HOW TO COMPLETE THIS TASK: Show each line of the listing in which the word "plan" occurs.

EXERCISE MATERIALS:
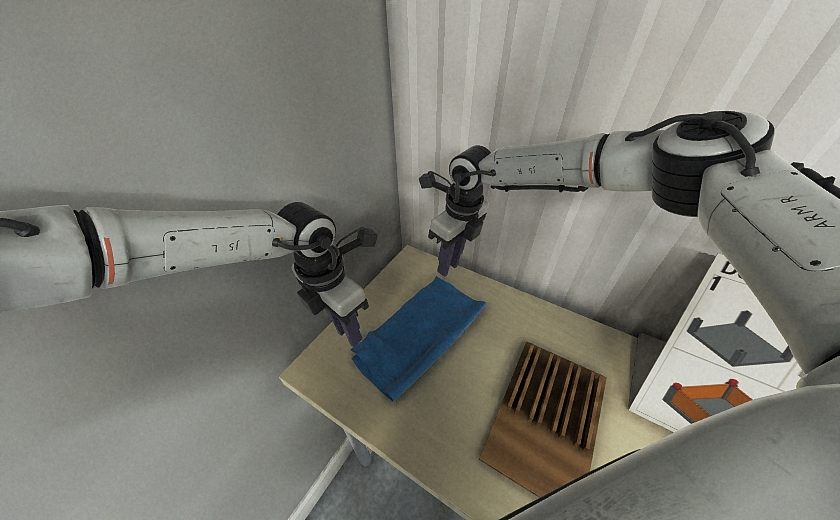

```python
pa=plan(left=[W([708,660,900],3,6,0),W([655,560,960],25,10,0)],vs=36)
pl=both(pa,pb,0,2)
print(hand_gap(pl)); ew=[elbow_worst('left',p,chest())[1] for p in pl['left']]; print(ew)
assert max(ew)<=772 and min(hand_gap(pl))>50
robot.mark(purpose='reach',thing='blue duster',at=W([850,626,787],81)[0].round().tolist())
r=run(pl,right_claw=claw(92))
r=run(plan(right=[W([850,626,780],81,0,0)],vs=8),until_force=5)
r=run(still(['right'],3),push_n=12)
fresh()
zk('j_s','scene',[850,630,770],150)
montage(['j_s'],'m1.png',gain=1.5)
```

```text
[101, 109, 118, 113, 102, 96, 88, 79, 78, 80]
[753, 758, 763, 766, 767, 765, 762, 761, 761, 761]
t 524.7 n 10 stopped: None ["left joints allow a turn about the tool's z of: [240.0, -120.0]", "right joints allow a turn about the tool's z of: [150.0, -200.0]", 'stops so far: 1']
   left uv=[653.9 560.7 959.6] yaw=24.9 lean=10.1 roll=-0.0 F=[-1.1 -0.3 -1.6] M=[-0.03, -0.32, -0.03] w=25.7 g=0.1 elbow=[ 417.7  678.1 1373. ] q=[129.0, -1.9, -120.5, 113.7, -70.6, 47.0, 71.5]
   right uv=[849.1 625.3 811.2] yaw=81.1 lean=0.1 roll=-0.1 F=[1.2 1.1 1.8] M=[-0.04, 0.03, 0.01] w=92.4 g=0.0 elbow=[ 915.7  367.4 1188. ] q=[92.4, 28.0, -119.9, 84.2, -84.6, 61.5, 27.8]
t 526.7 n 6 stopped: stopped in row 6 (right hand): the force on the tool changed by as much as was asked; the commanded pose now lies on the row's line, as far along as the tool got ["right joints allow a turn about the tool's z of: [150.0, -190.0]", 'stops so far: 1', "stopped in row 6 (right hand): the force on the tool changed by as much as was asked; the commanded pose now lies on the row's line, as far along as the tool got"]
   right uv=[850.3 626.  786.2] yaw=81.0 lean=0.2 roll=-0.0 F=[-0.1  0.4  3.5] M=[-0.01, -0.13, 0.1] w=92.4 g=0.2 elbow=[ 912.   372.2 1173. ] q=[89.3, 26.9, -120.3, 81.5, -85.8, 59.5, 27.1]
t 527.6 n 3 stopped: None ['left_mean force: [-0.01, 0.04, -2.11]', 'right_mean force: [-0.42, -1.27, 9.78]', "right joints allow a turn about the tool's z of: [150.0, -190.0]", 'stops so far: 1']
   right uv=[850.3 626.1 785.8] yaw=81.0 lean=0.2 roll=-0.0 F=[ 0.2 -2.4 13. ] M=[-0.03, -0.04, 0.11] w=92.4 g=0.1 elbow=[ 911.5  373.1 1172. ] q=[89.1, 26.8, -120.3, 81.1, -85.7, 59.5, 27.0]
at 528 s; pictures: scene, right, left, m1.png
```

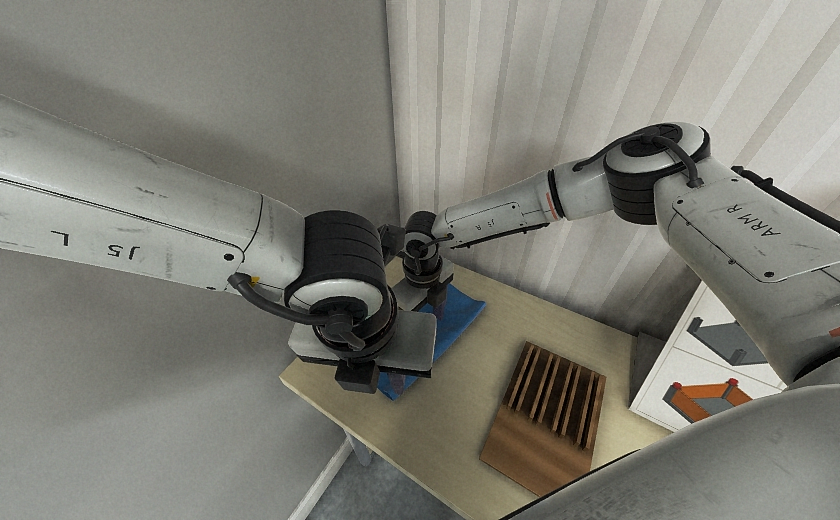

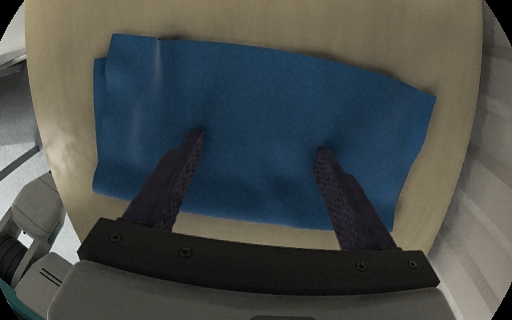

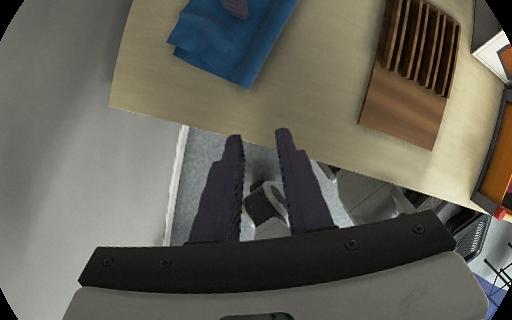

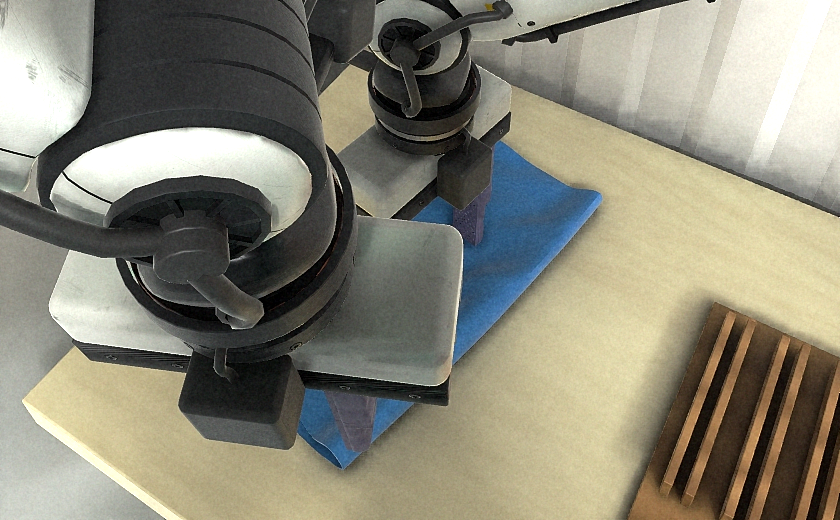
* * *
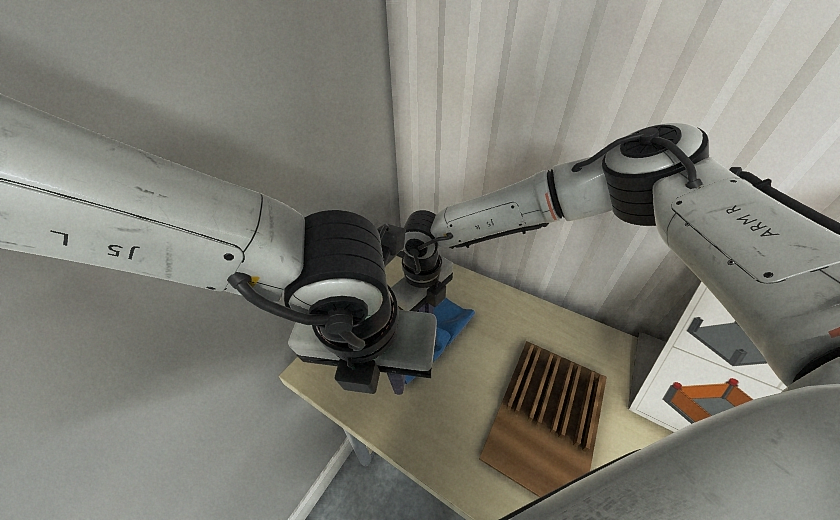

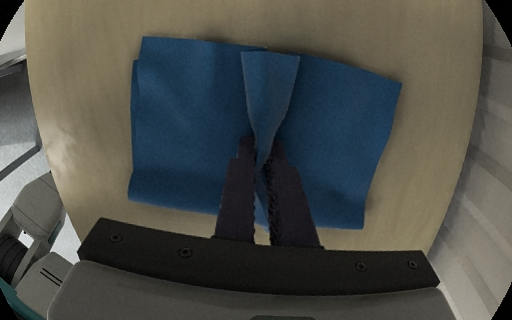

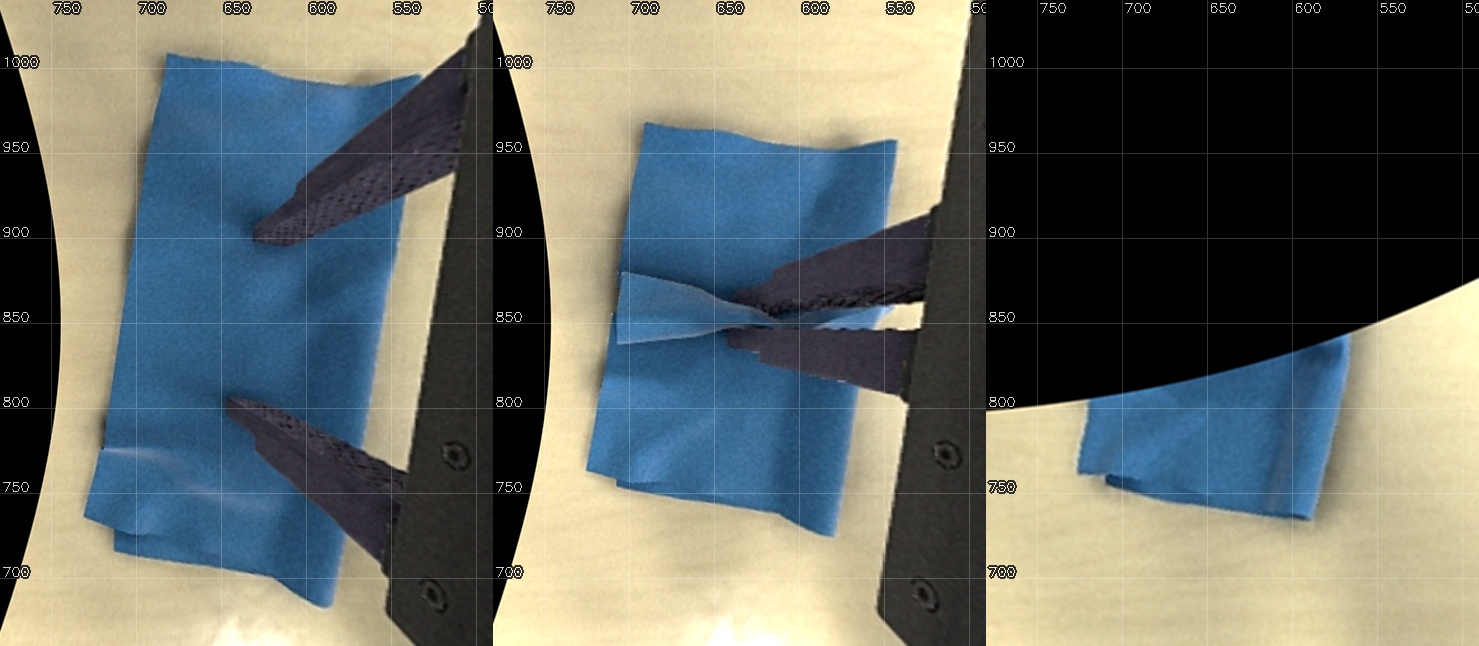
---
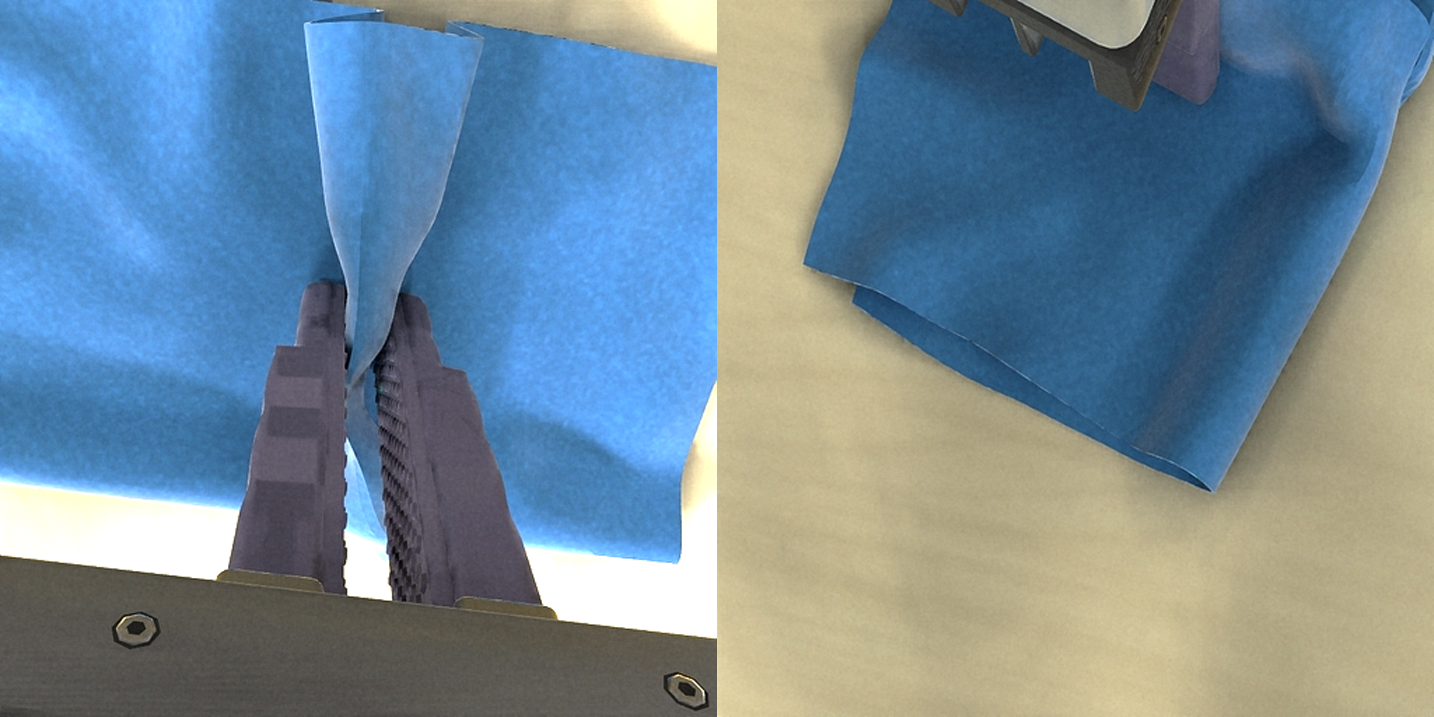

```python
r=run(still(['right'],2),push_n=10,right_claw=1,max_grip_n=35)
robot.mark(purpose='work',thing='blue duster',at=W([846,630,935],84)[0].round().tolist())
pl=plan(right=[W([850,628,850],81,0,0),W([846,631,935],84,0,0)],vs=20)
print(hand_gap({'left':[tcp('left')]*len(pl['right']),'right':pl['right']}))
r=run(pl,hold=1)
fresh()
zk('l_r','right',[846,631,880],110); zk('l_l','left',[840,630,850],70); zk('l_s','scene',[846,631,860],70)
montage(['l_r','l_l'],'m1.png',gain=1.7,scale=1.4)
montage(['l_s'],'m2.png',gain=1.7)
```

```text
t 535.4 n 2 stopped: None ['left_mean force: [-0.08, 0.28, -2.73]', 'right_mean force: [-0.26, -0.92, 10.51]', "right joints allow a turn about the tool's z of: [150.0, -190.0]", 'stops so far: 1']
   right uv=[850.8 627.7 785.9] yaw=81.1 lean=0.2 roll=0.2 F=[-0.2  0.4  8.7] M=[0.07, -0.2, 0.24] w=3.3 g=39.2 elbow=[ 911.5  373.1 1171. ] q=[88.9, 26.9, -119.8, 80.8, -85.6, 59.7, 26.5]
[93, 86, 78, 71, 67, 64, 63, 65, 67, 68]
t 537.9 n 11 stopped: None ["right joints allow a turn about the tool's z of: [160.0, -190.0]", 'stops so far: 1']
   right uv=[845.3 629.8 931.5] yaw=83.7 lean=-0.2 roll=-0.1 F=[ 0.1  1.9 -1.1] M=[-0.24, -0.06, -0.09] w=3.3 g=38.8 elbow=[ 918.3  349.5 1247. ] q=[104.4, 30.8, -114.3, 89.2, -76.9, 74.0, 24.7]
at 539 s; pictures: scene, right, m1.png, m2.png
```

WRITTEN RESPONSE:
pa=plan(left=[W([708,660,900],3,6,0),W([655,560,960],25,10,0)],vs=36)
r=run(plan(right=[W([850,626,780],81,0,0)],vs=8),until_force=5)
pl=plan(right=[W([850,628,850],81,0,0),W([846,631,935],84,0,0)],vs=20)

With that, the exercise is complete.